Estrutura de Proteínas

As proteínas são os produtos finais do processo de descodificação que começa com a informação no DNA celular. Como burros de carga da célula, as proteínas compor elementos estruturais e motor na célula, e eles servem como catalisadores para praticamente todas as reações bioquímicas que ocorre em seres vivos.

Este incrível variedade de funções deriva de um código surpreendentemente simples que especifica um conjunto extremamente diversificado de estruturas.

De fato, cada gene no DNA celular contém o código para uma estrutura de proteína única. Não são apenas estas proteínas montadas com diferentes sequências de aminoácidos, mas elas também são mantidas juntas por ligações diferentes e dobrada em uma variedade de estruturas tridimensionais. A forma dobrada ou conformação, depende diretamente da sequência de ácido linear amino da proteína.

O que são proteínas?

Os blocos de construção de proteínas são aminoácidos, que são pequenas moléculas orgânicas que consistem de um átomo de carbono alfa (central), ligado a um grupo amino, um grupo carboxilo, um átomo de hidrogénio, e um componente variável chamada uma cadeia lateral (ver abaixo). Dentro de uma proteína, vários aminoácidos estão ligados entre si por ligações peptídicas, formando assim uma cadeia longa. Ligações peptídicas são formadas por uma reação bioquímica que extrai uma molécula de água uma vez que se junta ao grupo amino de um aminoácido com o grupo carboxilo de um ácido amino vizinha. A sequência linear de aminoácidos dentro de uma proteína é considerada a estrutura primária da proteína.
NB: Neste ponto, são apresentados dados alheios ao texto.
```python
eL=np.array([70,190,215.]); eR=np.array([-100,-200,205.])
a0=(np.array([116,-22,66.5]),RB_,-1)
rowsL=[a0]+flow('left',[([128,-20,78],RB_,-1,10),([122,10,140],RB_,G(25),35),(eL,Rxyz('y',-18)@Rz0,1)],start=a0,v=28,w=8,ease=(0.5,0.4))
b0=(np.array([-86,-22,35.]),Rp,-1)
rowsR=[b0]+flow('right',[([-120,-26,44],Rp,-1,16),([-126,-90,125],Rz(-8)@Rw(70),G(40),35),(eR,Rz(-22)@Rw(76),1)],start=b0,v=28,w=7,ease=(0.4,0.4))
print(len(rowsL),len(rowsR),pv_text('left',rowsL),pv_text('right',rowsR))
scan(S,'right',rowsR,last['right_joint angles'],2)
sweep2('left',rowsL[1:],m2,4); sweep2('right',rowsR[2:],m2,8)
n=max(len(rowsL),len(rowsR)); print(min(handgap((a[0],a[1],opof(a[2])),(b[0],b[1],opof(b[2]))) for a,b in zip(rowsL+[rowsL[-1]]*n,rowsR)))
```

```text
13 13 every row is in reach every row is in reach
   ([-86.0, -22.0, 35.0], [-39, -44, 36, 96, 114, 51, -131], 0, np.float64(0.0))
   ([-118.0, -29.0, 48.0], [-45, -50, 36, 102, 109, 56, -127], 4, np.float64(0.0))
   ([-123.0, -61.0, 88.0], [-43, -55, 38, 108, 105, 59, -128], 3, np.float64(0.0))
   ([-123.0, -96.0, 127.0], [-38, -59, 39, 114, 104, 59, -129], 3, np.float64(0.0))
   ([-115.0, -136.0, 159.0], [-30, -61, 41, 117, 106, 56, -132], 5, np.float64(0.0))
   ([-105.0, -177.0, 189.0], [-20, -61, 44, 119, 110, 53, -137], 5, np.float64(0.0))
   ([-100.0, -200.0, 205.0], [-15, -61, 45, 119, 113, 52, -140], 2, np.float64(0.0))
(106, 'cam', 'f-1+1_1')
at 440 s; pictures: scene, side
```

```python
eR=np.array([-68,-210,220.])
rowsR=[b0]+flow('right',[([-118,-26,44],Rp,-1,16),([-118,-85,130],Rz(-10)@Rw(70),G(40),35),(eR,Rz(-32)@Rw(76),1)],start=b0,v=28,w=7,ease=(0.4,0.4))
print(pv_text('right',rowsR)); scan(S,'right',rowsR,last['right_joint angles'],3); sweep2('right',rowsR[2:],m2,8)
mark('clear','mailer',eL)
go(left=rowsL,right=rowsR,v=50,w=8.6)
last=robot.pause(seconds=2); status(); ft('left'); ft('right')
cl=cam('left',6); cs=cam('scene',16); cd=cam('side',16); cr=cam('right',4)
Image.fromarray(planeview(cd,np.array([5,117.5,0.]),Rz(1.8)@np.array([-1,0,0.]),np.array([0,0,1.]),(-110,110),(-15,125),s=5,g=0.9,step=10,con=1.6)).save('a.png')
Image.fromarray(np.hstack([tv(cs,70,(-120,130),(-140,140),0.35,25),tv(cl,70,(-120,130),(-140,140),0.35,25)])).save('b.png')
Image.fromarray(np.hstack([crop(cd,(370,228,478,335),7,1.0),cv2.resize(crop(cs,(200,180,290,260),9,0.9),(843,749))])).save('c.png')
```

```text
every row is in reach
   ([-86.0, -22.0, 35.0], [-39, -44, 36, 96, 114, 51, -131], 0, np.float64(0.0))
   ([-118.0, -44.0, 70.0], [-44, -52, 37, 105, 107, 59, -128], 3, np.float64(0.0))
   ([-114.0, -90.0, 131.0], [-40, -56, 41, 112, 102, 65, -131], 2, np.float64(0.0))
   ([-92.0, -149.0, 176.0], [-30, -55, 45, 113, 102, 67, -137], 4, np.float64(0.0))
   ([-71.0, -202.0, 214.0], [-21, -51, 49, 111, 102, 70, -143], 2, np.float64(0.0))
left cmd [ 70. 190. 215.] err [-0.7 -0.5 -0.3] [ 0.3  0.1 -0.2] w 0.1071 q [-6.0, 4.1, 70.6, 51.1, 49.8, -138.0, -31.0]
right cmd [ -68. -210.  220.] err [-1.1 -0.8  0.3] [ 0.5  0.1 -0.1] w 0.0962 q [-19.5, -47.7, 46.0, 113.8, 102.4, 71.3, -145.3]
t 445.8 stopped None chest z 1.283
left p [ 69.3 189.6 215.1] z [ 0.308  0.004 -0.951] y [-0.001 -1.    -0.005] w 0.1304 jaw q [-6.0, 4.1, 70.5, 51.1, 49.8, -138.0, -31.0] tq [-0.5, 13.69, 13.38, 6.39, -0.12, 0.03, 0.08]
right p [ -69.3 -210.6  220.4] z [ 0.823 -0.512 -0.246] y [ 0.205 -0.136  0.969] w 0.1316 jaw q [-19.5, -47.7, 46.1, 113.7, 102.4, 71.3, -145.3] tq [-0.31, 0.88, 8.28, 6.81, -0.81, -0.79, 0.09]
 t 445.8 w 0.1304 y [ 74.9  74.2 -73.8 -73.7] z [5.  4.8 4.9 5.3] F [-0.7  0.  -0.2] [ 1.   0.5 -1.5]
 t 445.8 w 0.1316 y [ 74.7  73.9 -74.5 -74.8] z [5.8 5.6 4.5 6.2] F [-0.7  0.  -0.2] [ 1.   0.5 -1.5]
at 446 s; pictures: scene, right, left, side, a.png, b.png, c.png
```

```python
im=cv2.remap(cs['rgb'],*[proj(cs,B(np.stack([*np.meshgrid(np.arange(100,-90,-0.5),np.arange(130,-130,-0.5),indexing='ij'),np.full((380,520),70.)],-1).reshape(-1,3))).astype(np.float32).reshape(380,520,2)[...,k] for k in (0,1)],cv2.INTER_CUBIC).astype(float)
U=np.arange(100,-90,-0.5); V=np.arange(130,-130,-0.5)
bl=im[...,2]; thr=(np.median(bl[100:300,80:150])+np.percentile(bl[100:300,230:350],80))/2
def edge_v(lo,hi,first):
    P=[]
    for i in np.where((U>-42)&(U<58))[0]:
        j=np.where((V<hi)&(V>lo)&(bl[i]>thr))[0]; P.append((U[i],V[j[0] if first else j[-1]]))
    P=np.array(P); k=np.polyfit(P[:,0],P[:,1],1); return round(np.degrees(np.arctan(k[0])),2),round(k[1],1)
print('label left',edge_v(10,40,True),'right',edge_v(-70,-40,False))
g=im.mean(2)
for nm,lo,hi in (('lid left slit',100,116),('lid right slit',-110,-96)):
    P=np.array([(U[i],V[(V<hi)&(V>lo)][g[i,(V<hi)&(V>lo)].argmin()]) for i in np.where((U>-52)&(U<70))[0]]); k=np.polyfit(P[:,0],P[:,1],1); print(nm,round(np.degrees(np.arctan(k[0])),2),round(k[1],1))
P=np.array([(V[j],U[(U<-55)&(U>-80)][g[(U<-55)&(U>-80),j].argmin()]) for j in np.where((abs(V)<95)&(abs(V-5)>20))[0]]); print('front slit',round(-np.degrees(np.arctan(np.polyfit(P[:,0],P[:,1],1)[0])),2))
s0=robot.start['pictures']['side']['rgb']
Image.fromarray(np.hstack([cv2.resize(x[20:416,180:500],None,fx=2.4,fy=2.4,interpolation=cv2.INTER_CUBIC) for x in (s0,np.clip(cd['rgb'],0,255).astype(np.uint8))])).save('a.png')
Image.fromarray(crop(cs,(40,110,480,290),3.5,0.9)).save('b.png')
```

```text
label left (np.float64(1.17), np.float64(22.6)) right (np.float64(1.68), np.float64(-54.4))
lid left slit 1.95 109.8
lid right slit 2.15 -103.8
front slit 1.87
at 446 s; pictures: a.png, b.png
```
As proteínas são construídos a partir de um conjunto de apenas 20 aminoácidos, cada um dos quais tem uma cadeia lateral única. As cadeias laterais de aminoácidos têm químicas diferentes. O maior grupo de aminoácidos têm cadeias laterais não polares. Vários outros aminoácidos têm cadeias laterais com cargas positivas ou negativas, enquanto outros têm cadeias laterais polares, mas sem carga. A química das cadeias laterais de aminoácidos é crítica para a estrutura da proteína porque estas cadeias laterais podem ligar-se um com o outro para segurar um comprimento de proteína numa determinada forma ou conformação.

Carregadas cadeias laterais de aminoácidos pode formar ligações iónicas, e os aminoácidos polares são capazes de formar ligações de hidrogénio.

Cadeias laterais hidrofóbicas interagem uns com os outros através de interações fracas van der Waals.

A grande maioria das ligações formadas por essas cadeias laterais são não covalente.

Na verdade, cisteínas são os ácidos aminados apenas capazes de formar ligações covalentes, o que fazem com as suas cadeias laterais específicas.

Devido a interações da cadeia lateral, a sequência ea localização de aminoácidos em uma proteína particular guias, onde as curvas e dobras ocorrem em que a proteína (Figura 1).

Proteínas
Figura 1: A relação entre as cadeias laterais de aminoácidos e conformação da proteína
A característica definidora de um aminoácido é sua cadeia lateral (em círculo, de cima azul, abaixo, todos os círculos coloridos). Quando ligados entre si por uma série de ligações peptídicas, aminoácidos formam um polipéptido, uma outra palavra para a proteína. O polipéptido será então dobrar-se em uma conformação específica, dependendo das interações (linhas tracejadas) entre as suas cadeias laterais de aminoácidos.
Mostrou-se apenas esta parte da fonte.